The day wasn’t without foibles, however. After all the planning and food preparation, St. Germain said, “the devil had to mess it up a bit,” with 40 miles per hour winds threatening to spoil things. Thankfully, her husband, Randy, took the day off from work the day prior, and found an alternative spot from the original that was more protected from the elements.

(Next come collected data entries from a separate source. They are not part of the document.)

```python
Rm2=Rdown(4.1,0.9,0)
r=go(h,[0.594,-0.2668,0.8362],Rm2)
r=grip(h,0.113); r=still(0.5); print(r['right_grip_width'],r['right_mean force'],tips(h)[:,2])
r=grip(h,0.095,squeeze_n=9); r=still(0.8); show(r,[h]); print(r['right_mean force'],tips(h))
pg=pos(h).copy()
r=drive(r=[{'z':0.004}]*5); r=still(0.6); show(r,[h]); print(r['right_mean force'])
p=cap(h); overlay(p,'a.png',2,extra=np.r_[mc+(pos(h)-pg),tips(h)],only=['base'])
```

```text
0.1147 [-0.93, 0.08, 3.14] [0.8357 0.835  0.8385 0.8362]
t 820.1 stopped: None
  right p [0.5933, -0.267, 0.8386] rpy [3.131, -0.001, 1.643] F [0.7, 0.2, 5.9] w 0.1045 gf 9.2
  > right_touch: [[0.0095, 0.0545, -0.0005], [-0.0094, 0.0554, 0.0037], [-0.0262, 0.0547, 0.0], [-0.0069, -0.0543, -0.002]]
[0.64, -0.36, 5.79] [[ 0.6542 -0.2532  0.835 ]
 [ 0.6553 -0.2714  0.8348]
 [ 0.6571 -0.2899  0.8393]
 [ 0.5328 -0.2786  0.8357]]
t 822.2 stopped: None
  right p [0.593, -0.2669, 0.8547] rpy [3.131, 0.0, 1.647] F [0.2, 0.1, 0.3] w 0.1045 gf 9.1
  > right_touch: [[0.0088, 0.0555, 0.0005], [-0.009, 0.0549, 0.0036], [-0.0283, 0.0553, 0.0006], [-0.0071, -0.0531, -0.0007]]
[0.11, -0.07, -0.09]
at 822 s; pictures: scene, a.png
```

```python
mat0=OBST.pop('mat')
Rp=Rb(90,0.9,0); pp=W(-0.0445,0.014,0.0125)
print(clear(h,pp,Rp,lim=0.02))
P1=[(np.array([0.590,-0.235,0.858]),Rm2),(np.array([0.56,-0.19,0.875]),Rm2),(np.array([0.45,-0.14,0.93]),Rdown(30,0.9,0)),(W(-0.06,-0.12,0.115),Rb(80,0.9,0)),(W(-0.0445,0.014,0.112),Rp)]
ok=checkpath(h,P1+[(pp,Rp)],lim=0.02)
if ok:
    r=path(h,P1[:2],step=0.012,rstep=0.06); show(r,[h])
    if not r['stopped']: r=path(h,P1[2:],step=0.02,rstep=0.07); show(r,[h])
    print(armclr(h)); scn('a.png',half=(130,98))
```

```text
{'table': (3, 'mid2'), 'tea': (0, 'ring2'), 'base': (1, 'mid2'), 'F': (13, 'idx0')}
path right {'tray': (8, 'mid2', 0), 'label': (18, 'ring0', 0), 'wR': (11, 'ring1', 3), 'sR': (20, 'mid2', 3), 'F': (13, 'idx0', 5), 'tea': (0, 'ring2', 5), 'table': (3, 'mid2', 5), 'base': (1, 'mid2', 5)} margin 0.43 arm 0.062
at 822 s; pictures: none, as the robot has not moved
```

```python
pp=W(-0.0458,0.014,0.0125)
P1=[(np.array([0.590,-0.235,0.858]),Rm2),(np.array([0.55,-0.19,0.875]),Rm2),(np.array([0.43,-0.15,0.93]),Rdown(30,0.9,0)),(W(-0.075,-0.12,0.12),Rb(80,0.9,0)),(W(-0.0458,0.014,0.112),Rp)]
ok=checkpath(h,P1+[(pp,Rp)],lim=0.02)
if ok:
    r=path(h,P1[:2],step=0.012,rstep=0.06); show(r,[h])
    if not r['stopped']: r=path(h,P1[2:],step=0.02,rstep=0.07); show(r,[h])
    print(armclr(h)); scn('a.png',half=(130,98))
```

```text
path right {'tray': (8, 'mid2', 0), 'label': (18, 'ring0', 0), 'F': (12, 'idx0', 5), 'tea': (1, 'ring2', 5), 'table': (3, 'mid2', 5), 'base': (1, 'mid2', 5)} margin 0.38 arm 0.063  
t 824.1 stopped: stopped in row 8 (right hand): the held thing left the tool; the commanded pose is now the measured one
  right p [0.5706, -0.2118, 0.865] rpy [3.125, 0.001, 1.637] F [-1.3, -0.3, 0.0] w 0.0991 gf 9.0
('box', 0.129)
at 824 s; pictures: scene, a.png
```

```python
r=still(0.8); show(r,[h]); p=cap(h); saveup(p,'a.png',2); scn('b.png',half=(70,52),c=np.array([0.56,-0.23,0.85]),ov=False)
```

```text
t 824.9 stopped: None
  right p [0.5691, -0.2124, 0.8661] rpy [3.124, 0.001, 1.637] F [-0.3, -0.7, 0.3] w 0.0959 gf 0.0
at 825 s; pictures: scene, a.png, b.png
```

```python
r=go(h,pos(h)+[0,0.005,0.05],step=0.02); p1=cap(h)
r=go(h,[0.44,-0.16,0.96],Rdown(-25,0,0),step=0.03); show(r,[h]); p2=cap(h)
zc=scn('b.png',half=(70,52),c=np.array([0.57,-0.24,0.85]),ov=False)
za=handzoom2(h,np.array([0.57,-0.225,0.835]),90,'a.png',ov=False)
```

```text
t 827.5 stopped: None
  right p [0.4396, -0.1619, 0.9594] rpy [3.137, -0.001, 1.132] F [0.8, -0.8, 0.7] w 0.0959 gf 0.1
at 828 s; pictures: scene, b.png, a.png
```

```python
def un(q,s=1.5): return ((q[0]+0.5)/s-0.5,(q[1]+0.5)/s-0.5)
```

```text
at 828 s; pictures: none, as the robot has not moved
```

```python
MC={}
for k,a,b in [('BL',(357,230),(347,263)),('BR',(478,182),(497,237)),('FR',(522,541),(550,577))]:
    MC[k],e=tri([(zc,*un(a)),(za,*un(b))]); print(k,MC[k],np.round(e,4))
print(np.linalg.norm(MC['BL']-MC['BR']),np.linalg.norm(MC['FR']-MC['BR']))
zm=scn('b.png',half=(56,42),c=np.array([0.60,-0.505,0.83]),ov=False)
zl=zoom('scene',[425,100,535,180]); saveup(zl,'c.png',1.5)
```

As the boats arrived at shore, a team of volunteers ran the lunches out to participants. “The men nicknamed the women ‘WOWsers,’” St. Germain said, and soon, conversations commenced about what worked, and what didn’t. “The men were swapping ideas about bait, location and depth.”

A satisfying conclusion
For the devotional, the women sat in a circle in lawn chairs as Wald led them in a meditation on what Jesus taught his disciples about trust while fishing, reflecting on whether, when Jesus casts his net, “Are you going to swim into Jesus’ net or away from it?”
St. Germain said that just being in nature can bring us closer to God. She and Randy also enjoy “tramping around the woods looking for mushrooms,” and find themselves constantly amazed by the beauty of God’s world: “the colors of the changing season, the blue of the sky, the green of the trees.”
With the success of the first WOW event now in the books, plans have begun for another this summer.
“If I close my eyes and think about that day, all I see is light and warmth,” Wald said, remarking again on the thoughtfulness of the men. “You think of hospitality and generosity and just God’s graciousness. They could not have been any more generous, with just their good humor and expertise. It was truly incredible.”

[For the sake of having a repository for my newspaper columns and articles, I reprint them here, with permission, a week after their run date. The preceding ran in The Forum newspaper on Feb. 23, 2025.]